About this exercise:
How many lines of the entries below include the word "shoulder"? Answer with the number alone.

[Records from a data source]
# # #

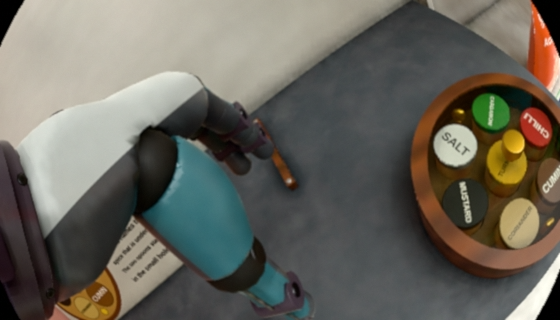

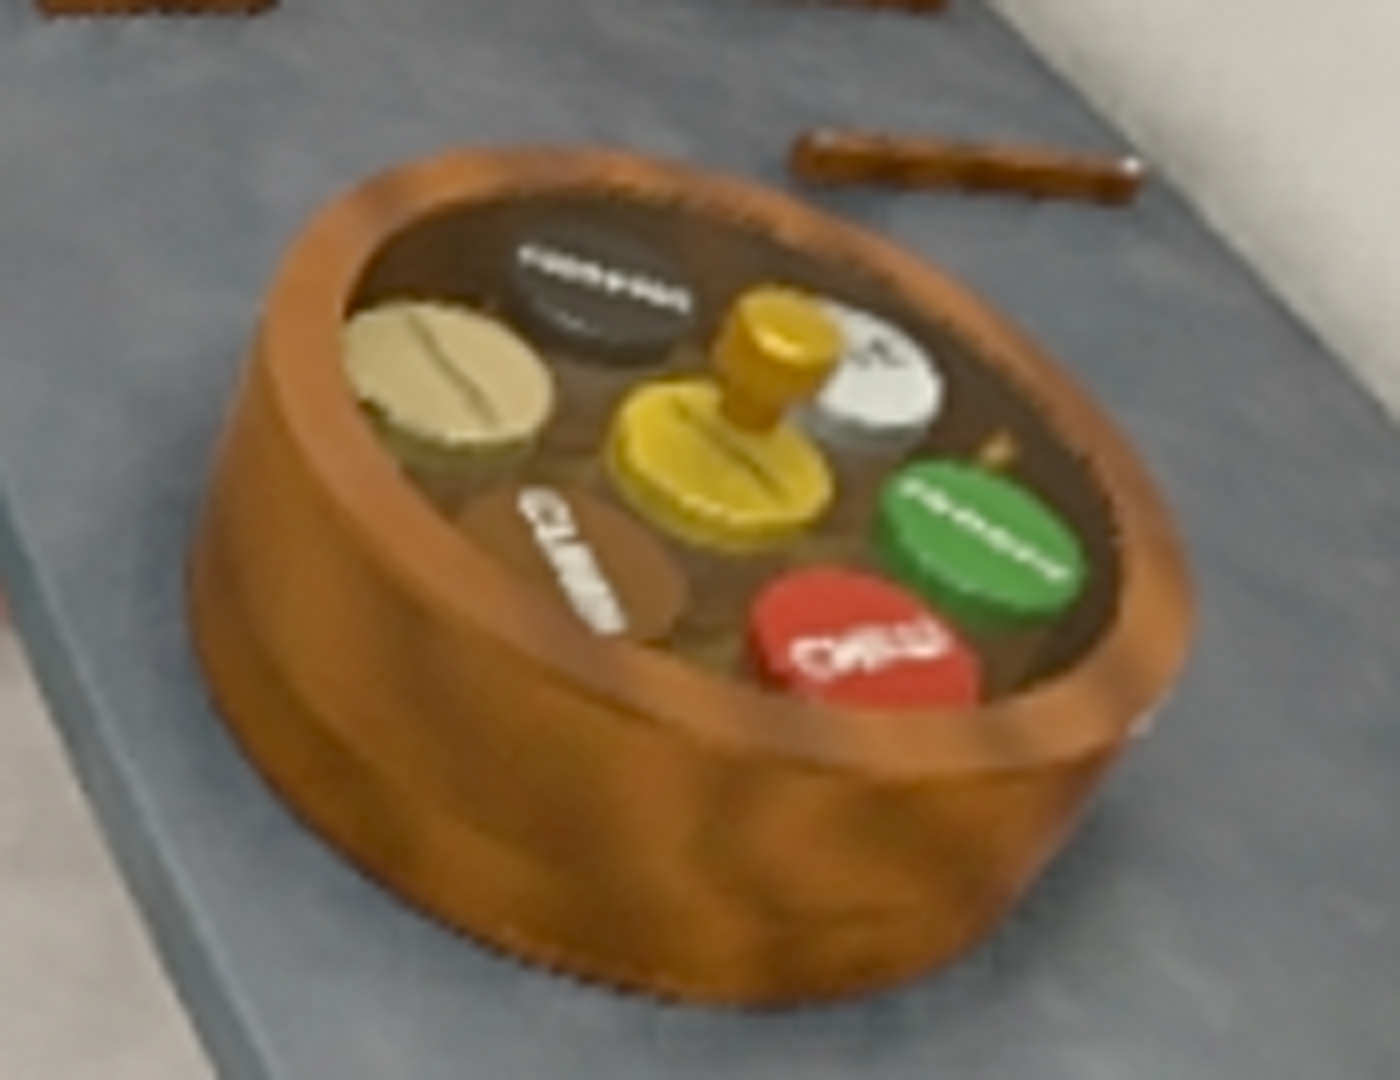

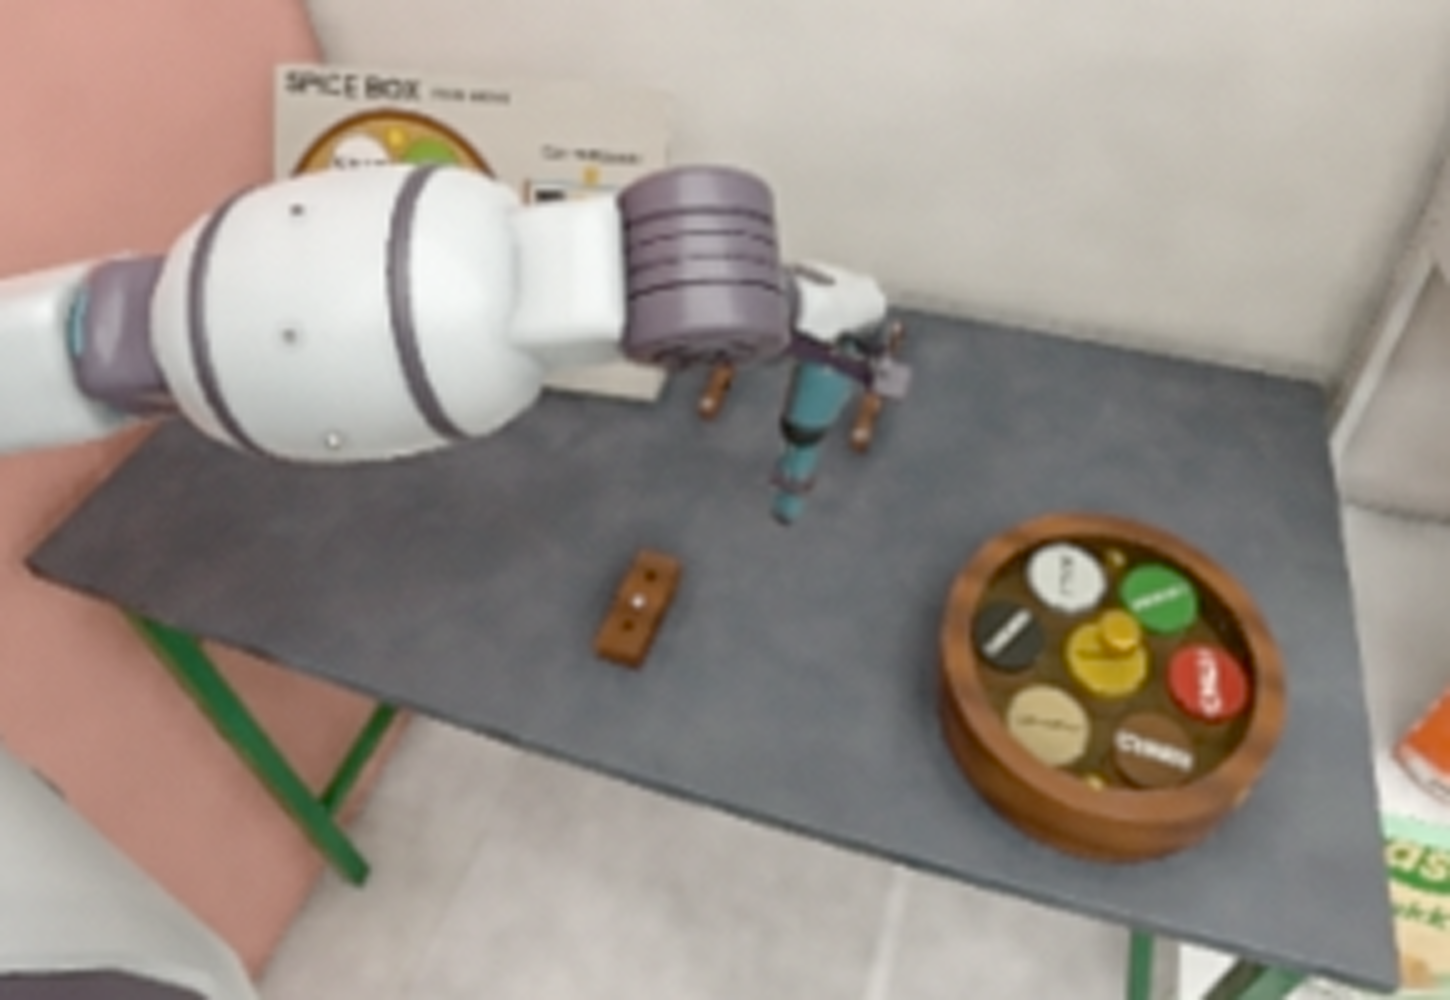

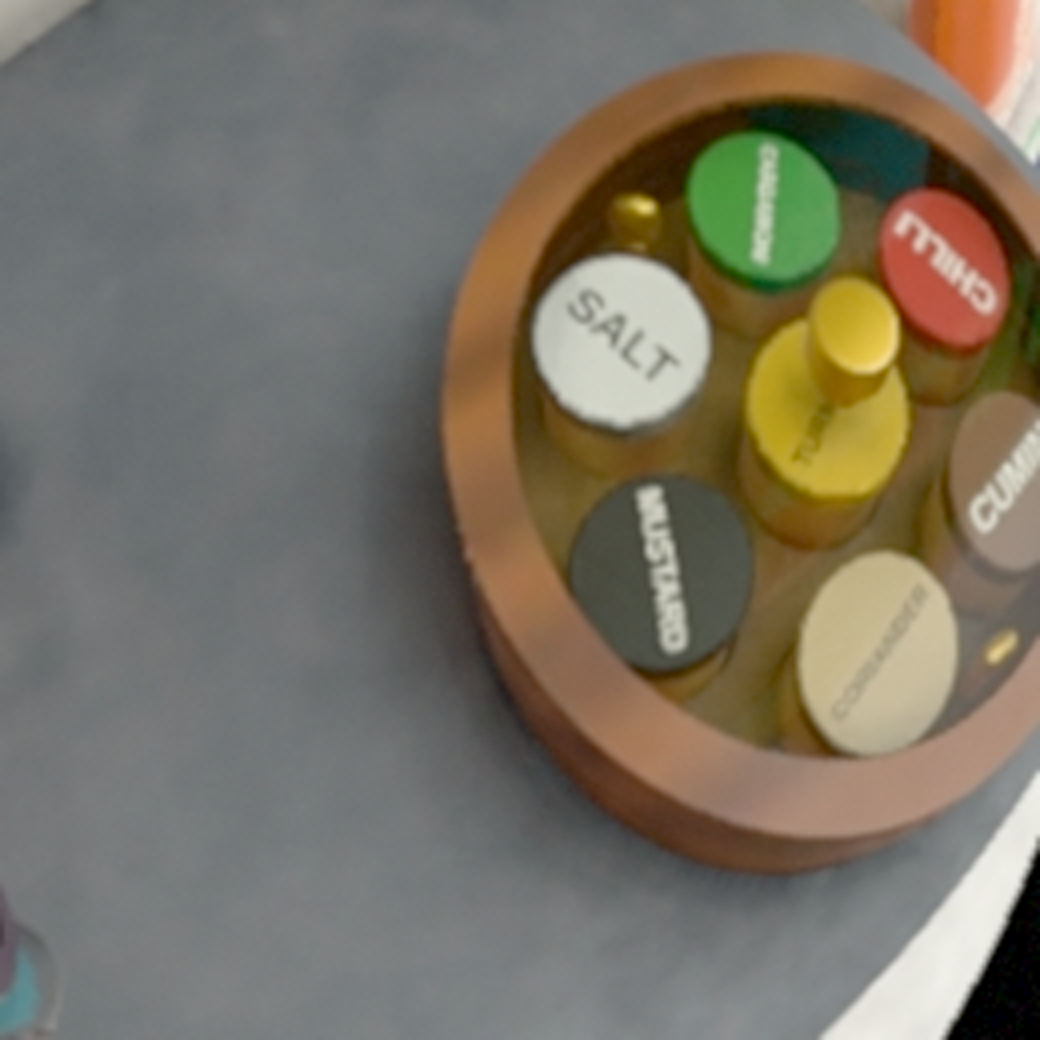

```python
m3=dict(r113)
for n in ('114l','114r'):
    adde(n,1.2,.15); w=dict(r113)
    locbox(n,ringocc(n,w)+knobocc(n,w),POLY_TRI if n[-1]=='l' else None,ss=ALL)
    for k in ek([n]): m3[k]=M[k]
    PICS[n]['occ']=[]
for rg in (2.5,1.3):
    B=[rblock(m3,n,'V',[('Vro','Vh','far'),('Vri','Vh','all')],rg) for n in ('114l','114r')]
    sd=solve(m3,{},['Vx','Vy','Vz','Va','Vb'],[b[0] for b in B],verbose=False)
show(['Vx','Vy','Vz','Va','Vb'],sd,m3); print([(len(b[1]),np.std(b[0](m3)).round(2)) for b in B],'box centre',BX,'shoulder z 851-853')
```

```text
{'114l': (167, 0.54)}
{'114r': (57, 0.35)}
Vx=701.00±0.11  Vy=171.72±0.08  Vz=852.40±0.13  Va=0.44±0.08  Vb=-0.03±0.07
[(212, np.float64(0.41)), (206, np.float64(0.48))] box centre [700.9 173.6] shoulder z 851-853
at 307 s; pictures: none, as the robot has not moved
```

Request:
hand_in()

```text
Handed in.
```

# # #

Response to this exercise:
2